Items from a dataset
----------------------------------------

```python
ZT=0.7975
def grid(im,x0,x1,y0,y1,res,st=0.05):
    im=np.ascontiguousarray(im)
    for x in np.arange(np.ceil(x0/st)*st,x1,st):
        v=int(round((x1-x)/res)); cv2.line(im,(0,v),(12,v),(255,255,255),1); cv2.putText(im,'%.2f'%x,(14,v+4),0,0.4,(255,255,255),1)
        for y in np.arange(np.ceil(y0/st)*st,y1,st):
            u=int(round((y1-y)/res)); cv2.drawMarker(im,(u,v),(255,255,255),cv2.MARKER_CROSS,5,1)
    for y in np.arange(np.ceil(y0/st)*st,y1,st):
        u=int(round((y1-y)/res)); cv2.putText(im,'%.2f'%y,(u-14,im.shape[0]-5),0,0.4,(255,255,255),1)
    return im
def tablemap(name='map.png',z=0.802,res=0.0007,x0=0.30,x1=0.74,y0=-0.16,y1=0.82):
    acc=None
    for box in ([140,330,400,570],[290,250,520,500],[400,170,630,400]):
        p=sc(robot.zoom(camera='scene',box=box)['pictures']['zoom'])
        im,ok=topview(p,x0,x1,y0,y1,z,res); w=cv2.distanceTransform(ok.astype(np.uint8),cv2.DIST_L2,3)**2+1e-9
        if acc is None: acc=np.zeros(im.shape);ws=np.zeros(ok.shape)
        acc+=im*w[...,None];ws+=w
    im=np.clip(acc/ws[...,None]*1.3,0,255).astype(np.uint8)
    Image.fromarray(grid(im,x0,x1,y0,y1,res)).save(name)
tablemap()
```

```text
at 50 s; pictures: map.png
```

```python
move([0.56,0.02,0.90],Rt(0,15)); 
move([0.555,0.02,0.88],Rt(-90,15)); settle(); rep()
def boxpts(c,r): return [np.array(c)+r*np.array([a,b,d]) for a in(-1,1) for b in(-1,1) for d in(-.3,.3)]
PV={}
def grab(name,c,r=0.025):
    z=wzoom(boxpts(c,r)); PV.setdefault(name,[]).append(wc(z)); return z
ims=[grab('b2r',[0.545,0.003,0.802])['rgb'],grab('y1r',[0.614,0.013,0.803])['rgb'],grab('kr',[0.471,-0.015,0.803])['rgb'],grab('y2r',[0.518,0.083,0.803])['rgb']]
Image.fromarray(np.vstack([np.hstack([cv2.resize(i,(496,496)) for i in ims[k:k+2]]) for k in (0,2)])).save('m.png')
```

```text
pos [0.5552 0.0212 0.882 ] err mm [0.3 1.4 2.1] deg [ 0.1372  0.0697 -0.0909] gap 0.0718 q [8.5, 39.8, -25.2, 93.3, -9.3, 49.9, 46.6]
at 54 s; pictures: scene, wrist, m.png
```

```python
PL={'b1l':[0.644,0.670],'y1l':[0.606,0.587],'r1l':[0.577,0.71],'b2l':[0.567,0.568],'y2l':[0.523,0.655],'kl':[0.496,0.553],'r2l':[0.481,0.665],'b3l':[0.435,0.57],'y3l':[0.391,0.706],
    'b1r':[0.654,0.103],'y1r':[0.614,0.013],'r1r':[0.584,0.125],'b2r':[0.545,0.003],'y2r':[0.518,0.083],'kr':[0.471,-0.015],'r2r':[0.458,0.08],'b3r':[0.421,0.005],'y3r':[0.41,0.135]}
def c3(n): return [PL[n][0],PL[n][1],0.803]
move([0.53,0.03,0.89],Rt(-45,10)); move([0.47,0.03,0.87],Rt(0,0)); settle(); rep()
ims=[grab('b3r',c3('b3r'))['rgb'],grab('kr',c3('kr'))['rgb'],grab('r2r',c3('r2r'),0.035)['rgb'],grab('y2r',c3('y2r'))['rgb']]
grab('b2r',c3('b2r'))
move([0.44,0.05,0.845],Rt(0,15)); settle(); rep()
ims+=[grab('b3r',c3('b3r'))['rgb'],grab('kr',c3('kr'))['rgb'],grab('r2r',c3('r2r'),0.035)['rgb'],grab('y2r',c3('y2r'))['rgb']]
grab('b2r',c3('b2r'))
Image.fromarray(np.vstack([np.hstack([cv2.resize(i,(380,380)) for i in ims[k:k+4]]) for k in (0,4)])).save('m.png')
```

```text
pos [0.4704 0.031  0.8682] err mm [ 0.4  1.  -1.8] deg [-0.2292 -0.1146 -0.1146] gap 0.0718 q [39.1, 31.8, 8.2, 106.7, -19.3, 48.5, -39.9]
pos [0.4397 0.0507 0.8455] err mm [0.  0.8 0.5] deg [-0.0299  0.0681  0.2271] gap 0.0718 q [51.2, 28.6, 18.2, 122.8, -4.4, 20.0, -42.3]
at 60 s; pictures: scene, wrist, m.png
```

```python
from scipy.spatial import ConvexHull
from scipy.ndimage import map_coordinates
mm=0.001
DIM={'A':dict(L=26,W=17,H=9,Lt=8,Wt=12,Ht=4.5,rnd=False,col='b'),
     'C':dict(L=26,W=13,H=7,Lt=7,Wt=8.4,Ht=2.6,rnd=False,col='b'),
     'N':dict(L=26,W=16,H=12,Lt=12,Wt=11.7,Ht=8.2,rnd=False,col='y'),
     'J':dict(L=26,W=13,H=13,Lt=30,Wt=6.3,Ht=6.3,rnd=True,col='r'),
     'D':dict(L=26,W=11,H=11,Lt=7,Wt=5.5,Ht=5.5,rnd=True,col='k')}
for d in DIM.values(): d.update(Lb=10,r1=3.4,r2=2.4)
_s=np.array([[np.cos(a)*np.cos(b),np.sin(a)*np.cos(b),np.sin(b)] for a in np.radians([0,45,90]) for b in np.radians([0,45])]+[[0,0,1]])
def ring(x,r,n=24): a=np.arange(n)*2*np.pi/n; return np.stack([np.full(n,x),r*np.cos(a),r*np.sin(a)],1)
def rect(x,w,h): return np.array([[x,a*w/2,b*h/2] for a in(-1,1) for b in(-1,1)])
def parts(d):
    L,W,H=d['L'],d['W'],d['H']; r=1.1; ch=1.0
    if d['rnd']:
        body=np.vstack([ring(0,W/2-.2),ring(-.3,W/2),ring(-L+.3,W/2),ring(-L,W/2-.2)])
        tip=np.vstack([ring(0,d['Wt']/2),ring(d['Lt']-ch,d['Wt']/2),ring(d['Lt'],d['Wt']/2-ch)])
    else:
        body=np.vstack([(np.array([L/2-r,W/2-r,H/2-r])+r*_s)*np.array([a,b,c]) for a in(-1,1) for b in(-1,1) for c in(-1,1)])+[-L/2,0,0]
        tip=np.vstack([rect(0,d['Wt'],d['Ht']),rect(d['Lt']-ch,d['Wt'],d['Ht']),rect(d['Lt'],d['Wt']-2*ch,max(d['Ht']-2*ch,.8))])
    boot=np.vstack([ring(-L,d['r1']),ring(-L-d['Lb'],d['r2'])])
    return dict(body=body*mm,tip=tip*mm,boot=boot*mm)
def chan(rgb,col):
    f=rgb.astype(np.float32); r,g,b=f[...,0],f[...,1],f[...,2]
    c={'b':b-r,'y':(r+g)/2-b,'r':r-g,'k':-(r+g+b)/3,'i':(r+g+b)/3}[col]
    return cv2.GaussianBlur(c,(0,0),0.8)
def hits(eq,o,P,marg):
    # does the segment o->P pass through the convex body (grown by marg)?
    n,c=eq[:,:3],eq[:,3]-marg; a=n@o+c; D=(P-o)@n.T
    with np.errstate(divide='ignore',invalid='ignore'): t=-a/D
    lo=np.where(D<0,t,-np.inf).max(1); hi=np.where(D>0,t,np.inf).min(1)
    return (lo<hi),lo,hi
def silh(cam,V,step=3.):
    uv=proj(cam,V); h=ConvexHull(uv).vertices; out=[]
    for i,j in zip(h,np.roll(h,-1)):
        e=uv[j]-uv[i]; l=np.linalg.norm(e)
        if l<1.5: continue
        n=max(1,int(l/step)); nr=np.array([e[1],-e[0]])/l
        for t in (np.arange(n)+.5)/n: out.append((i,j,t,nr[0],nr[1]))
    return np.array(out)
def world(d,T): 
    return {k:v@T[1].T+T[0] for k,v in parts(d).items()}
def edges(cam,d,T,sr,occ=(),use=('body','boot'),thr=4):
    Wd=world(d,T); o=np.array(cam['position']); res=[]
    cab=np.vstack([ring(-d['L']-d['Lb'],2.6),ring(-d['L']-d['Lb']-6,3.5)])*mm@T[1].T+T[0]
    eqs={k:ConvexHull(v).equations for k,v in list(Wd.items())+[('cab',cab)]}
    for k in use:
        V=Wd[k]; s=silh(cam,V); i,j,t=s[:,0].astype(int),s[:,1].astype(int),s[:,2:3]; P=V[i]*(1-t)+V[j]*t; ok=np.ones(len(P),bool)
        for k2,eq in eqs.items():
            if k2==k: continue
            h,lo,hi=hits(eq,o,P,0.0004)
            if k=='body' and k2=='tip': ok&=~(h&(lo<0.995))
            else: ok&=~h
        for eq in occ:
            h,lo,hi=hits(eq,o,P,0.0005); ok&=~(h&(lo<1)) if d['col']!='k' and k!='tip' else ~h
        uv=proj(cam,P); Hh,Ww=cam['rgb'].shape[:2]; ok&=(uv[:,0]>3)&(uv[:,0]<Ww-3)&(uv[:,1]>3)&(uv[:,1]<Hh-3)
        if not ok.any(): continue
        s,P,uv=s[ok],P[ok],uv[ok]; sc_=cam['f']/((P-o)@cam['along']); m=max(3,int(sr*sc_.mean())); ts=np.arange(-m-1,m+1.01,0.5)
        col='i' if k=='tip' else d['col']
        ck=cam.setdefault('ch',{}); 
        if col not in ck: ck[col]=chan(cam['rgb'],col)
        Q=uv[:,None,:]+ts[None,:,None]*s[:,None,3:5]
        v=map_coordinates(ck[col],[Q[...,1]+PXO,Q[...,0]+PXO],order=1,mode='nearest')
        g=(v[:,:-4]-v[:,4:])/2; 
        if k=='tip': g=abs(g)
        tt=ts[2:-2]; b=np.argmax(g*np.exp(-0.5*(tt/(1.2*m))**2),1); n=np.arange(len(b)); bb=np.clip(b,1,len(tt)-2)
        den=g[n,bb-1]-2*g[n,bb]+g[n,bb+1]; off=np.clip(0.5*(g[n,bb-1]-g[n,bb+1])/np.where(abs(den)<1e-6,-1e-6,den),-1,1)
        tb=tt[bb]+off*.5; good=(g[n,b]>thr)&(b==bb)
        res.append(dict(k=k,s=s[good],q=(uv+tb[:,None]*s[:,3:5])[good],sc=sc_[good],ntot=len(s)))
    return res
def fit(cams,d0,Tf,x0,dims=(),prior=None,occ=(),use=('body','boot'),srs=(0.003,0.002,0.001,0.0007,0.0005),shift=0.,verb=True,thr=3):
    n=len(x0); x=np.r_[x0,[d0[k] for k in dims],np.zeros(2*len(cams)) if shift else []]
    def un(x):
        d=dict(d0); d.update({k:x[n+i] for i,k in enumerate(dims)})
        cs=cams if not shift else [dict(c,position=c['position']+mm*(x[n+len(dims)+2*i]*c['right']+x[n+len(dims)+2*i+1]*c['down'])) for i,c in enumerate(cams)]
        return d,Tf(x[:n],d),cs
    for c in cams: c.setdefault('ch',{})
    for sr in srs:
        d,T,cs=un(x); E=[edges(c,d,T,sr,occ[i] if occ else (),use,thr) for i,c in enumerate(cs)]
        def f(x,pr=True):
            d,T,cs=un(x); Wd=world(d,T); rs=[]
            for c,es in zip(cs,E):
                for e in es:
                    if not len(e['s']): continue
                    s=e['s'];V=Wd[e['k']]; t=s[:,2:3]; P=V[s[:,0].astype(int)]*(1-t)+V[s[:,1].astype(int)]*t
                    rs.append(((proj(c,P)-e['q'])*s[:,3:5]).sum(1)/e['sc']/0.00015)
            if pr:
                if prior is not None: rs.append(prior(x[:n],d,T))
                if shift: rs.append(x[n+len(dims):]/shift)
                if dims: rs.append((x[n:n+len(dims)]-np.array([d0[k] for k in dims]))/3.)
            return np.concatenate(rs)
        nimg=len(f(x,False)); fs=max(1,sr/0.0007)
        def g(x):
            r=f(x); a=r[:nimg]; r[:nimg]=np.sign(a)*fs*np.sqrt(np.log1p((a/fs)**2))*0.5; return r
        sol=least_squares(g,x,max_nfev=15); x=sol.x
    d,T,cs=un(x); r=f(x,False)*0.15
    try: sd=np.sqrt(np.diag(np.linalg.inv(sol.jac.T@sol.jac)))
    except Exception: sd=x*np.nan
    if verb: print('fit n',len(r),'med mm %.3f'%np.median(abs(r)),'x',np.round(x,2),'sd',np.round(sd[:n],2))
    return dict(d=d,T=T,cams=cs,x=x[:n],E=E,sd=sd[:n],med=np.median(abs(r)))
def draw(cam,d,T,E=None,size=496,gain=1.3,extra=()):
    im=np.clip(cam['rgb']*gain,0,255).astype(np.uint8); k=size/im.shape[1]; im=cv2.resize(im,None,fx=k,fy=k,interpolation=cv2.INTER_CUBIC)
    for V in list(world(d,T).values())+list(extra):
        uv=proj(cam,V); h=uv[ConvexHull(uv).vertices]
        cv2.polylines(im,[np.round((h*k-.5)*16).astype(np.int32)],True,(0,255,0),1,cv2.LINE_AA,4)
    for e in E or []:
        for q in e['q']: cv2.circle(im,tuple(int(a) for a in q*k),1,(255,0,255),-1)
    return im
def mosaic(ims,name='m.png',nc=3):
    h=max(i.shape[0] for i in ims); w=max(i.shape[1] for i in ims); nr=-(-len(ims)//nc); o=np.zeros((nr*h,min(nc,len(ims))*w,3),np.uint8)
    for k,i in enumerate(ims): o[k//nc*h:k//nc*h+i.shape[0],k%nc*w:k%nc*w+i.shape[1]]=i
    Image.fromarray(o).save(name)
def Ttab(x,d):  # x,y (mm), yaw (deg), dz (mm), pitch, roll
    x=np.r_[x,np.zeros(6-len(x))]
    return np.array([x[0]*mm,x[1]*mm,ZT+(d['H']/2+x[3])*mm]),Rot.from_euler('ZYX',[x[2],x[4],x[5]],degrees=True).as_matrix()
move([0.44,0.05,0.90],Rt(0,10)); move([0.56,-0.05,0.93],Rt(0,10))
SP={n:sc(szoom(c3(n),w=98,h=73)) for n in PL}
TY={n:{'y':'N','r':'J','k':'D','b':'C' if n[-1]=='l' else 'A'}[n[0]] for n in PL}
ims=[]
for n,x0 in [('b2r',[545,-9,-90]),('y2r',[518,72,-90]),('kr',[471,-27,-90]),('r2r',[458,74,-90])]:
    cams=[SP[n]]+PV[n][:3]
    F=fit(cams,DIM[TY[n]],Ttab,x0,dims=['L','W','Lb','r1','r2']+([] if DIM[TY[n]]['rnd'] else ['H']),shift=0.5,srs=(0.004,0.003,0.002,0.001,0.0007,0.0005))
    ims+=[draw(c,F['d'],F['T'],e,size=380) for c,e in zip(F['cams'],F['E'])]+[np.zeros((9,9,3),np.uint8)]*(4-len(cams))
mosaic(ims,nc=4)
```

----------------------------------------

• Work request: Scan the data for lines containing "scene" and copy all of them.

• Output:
        p=sc(robot.zoom(camera='scene',box=box)['pictures']['zoom'])
at 54 s; pictures: scene, wrist, m.png
at 60 s; pictures: scene, wrist, m.png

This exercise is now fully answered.